An exceptional highlight amid the turbulence was Ethereum’s deflationary mechanism. Unlike most blockchains, Ethereum’s circulating supply decreased because it was actively used and “burned.”

A significant factor influencing crypto’s direction in Q2 was regulatory scrutiny. The SEC’s actions against Binance, Coinbase, and the Ripple lawsuit all contributed to market uncertainty. Binance’s aggressive practices and regulatory challenges seemed to be intensifying, creating concern within the industry.

Read: Binance vs. SEC

Miners played a role in the recent price decline, with data indicating significant sell-offs. It’s important to note that the exact extent of miner-driven selling remains uncertain, but this trend added to market pressures.While some speculate that miners are attempting to time the market, it’s essential to consider that miners are primarily focused on maximising their profits, which may involve periodic selling.

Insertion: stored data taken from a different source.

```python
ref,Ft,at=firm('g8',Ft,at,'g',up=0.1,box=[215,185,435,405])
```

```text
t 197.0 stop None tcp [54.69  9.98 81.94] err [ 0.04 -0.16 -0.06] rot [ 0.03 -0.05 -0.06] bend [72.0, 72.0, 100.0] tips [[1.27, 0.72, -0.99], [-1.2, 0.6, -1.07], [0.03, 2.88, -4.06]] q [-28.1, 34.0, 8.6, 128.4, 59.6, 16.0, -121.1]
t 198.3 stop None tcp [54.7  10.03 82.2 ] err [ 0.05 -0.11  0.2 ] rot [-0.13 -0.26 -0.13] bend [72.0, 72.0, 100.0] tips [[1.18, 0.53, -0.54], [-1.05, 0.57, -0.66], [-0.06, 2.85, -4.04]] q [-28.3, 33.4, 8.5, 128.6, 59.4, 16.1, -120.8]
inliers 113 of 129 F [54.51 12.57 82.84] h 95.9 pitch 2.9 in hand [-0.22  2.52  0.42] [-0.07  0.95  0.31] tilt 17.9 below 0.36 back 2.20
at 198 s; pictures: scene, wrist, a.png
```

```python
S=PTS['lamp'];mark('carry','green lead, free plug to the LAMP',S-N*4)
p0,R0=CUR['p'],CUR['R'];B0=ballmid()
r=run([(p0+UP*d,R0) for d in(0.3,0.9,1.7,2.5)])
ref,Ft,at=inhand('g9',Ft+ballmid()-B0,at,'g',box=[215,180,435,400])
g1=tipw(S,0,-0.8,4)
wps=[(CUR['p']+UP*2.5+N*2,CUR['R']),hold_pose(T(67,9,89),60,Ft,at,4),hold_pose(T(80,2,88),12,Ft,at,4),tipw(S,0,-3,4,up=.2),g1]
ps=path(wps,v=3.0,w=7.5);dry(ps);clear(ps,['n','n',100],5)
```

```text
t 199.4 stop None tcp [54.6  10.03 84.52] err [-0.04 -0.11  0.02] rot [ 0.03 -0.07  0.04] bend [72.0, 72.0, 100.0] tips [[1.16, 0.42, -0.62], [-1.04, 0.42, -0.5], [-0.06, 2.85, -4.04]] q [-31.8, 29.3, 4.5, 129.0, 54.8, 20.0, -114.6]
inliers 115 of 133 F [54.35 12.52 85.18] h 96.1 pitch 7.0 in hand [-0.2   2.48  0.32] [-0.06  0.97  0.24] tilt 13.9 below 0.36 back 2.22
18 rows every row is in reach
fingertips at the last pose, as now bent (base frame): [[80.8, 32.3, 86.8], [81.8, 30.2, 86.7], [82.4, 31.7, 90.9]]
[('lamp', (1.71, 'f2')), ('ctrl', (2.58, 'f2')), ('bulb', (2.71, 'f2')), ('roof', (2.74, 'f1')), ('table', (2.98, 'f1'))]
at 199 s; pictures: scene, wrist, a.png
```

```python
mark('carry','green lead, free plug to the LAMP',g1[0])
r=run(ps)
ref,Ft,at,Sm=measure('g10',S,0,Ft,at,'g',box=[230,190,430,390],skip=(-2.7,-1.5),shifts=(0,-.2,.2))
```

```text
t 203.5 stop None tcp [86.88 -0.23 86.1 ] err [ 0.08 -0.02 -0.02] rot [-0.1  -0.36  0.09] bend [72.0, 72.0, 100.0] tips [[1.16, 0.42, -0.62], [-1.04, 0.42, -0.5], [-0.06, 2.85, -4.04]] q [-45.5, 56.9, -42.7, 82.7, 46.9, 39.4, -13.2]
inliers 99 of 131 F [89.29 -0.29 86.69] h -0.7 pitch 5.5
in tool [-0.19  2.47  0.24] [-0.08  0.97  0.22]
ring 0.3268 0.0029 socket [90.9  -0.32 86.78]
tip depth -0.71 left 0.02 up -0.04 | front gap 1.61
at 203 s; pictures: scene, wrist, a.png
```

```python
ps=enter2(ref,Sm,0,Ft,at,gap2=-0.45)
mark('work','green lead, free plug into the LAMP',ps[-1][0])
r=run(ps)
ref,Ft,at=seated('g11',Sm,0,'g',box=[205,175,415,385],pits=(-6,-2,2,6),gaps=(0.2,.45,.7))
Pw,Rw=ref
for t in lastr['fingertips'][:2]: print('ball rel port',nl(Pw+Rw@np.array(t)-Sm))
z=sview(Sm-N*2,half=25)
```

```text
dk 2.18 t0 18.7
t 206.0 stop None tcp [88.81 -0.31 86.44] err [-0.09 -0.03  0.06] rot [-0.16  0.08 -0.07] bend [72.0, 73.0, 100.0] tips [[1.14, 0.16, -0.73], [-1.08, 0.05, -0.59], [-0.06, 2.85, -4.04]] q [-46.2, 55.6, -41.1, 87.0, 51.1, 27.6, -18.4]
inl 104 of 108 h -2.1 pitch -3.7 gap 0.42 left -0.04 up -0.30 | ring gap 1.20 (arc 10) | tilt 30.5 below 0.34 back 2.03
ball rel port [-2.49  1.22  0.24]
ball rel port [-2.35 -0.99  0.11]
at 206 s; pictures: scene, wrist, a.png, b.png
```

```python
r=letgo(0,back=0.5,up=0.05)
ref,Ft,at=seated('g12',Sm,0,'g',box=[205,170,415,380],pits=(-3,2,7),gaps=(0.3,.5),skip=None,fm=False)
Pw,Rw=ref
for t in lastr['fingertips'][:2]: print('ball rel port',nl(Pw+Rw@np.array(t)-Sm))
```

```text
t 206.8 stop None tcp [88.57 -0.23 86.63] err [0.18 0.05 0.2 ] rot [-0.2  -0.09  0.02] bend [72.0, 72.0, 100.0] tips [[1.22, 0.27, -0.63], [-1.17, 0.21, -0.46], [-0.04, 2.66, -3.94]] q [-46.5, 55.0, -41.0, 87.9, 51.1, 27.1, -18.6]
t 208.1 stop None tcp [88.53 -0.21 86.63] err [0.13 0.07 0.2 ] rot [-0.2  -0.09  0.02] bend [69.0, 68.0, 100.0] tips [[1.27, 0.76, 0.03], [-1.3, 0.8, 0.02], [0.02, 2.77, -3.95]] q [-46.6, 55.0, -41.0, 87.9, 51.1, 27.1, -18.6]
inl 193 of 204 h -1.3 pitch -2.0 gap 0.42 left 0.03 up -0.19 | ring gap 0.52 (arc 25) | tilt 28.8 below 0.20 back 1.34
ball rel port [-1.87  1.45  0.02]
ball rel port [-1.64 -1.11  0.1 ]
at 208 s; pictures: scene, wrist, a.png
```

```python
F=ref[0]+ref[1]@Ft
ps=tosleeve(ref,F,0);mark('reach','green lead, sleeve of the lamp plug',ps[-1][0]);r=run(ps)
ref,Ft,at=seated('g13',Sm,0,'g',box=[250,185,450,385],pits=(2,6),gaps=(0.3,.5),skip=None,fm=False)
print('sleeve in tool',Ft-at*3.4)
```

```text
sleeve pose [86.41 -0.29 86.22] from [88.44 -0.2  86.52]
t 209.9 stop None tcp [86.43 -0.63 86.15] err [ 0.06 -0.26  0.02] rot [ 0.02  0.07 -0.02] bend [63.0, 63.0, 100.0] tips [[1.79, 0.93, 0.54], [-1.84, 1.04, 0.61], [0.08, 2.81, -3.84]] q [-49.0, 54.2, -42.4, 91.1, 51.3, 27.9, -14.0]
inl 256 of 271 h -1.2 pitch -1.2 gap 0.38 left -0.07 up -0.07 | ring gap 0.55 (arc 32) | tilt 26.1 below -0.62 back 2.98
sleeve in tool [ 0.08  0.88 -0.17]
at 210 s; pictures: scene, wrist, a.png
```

It’s crucial to recognize that while it may feel like crypto prices are in a prolonged downtrend, the reality is that they have been largely moving sideways over the past few months. A bear market is characterised by tedious sideways movement, and that’s precisely what we’ve been experiencing.

It’s important to keep in mind that sideways movement doesn’t necessarily equate to a further price decline. It means that the market is consolidating, waiting for a catalyst that could drive the next significant move.

As we look to the future, two key factors stand out: the potential approval of Bitcoin and Ethereum spot ETFs and ongoing regulatory developments. These factors could either reinvigorate the crypto market or prolong the current uncertainty.

Three significant events are expected to exert price pressure in the coming months:

  • Binance Regulatory Saga: The ongoing regulatory scrutiny of Binance could lead to further market uncertainty, depending on the outcomes of investigations and potential actions taken.
  • US Government Bitcoin Holdings: If the U.S. government decides to sell its Bitcoin holdings, it could create significant downward pressure on prices. The extent of this potential sale remains uncertain.
  • Bitcoin Spot ETFs: The approval and launch of Bitcoin Spot ETFs in the U.S. market could be a game-changer. It has the potential to trigger a surge in demand and send prices soaring.